Unlike the popular AutoCAD Mechanical Desktop, Inventor is not based
on AutoCAD itself. In fact, files created with the two packages are
not completely compatible. Autodesk started development on Inventor
in February 1996, two months before Mechanical Desktop first shipped.
The existing Mechanical Desktop is certainly a successful product.
In fact, with a half-million copies sold, Autodesk claims market leadership
in MCAD. But Autodesk has never claimed it is as robust as many of its
competitors, especially for big assemblies of 300 to 3,000 components
or more. Inventor, known to insiders by its code name "Rubicon" during
its three-year development cycle, is aimed squarely at that market.

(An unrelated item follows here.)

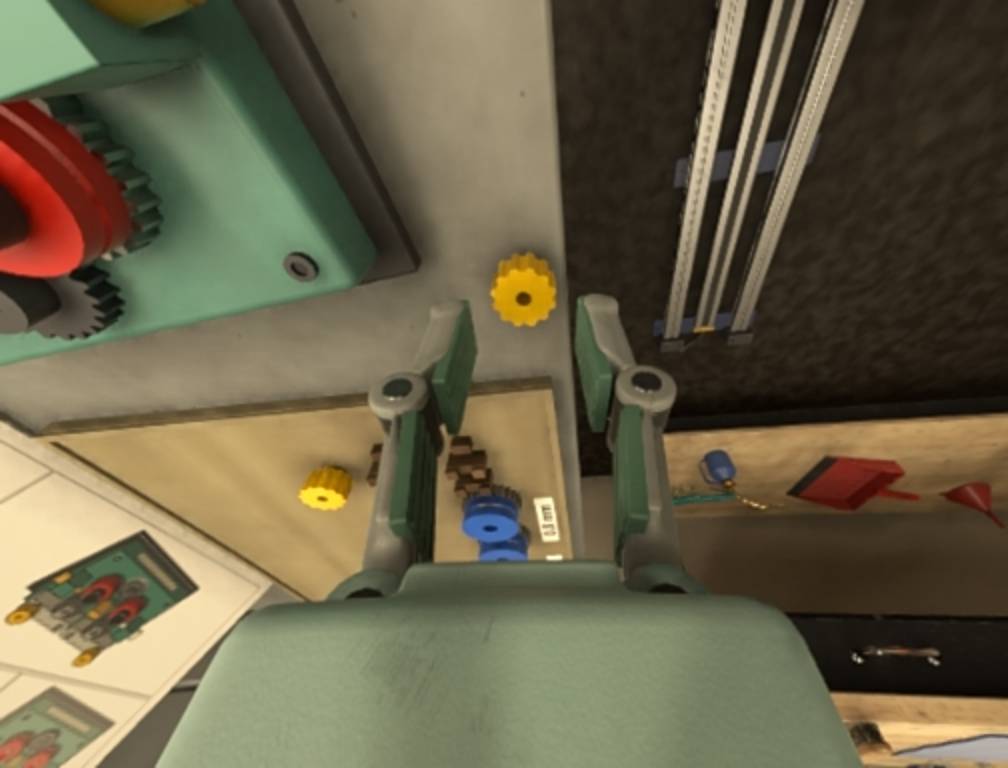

In a round of private press briefings and demonstrations earlier this
summer, Autodesk emphasized three key features of Inventor:
- Ease of use. The interface is clean, there's an awesome sketch-into-entity
facility (much better than the one in other Autodesk products), and
a great help system that includes tutorial videos. Autodesk claims
designers can get used to it in a day or come back to it infrequently
and still be productive.
- The ability to design from the top down (starting with the design's
overall function, and plugging in parts to fit), or the way most other
packages work -- designing from the bottom up, one part at a time.

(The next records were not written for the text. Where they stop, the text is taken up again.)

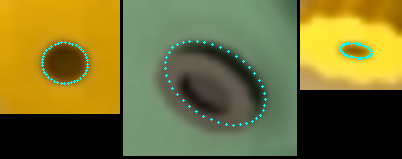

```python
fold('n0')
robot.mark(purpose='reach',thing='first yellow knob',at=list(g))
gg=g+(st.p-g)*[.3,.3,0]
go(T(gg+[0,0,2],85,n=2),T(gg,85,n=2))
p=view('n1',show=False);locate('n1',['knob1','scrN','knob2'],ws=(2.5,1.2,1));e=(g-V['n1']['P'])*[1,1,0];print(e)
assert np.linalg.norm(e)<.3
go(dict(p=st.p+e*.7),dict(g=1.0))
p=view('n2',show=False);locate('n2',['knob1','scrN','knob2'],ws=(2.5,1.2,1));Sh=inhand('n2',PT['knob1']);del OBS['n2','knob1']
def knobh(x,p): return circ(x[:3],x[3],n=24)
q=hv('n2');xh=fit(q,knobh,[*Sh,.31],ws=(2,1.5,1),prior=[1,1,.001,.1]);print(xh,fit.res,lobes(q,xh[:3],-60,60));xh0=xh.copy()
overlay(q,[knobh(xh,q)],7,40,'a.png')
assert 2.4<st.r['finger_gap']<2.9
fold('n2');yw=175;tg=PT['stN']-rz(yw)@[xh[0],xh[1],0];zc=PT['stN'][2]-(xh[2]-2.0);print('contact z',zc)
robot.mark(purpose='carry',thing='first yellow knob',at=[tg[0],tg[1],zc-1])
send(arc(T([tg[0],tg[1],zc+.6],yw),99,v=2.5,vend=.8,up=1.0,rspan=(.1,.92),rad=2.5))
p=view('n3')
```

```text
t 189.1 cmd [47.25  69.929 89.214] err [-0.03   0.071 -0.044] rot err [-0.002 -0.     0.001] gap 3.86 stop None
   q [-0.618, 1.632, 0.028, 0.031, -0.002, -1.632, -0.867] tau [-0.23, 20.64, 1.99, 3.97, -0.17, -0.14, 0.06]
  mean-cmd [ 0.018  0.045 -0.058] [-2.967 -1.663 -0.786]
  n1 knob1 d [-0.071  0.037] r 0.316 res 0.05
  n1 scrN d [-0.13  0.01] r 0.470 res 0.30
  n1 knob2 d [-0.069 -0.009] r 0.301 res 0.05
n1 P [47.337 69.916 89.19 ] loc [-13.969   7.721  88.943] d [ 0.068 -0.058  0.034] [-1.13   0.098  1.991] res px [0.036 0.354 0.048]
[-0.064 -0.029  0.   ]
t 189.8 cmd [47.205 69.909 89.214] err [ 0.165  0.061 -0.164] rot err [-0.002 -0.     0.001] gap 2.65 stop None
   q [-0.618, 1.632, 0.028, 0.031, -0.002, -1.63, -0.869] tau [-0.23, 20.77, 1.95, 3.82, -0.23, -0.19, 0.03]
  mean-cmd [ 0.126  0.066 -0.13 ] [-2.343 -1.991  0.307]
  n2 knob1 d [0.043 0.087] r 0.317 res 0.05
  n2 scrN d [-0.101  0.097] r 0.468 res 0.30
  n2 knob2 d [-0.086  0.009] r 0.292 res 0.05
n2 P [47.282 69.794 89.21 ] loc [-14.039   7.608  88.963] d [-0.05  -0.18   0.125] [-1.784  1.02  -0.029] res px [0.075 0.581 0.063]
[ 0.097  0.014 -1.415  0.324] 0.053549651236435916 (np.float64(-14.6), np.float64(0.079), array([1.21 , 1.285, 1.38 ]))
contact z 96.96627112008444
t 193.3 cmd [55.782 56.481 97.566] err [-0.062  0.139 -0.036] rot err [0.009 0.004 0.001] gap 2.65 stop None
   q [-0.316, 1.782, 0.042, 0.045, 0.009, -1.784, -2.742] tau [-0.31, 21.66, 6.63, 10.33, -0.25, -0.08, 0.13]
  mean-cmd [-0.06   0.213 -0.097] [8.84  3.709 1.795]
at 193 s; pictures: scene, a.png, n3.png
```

Designers can mix finished parts with schematic links, in 3D, to see
how everything might work before designing the final version of the
link part or parts.
- A new internal segmented database (it is a bit of an oversimplification,
but a CAD program can be considered nothing more than clever interface
to create database records, each record being a design entity) that
arranges things so you load only the detail and functionality of each
entity you need at the moment. Assemblies of 3,000 components load
in a matter of seconds instead of many minutes. Other programs might
appear to load views quickly, but this usually is done with lightweight
images of parts and assemblies. These images do not contain all the
information about the parts and may not reflect the latest version
of the assembly.
There are other goodies as well:
- An integrated "engineering notebook" that can record the
reasons you chose certain design solutions. The notebook can accept
data files, specification tables from a vendor catalog, or images
and even videos and sound.
- The ability to "associate" parts and subassemblies to one another
without a one-way dependency. This sidesteps the annoyance of parametrically
basing one part's dimensions on another that you've designed previously.
In that case, modifying a later part does not have any effect on the
earlier one; the modification destroys the parametric relationship.

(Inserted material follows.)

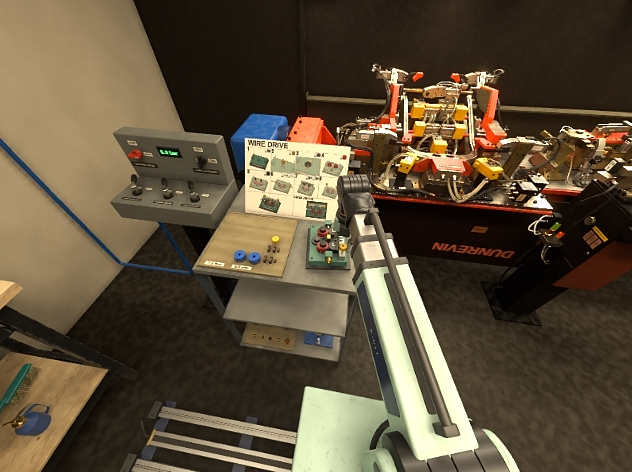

In Inventor, modifying the later part will indeed have an effect upon
earlier ones.
- Collaboration tools. Multiple team members can each work on a part
or subassembly. Inventor keeps track of who has what piece. Even those
without Inventor can track the design process.
- Super-fast pans and zooms. Inventor is the first 3D mechanical
design package to use the Fahrenheit 3D graphics technology being
developed by Microsoft and SGI. This adds detail as the drawing scale
changes, and also manages the on-screen drawing, avoiding time wasted
drawing areas that can't be seen on the screen.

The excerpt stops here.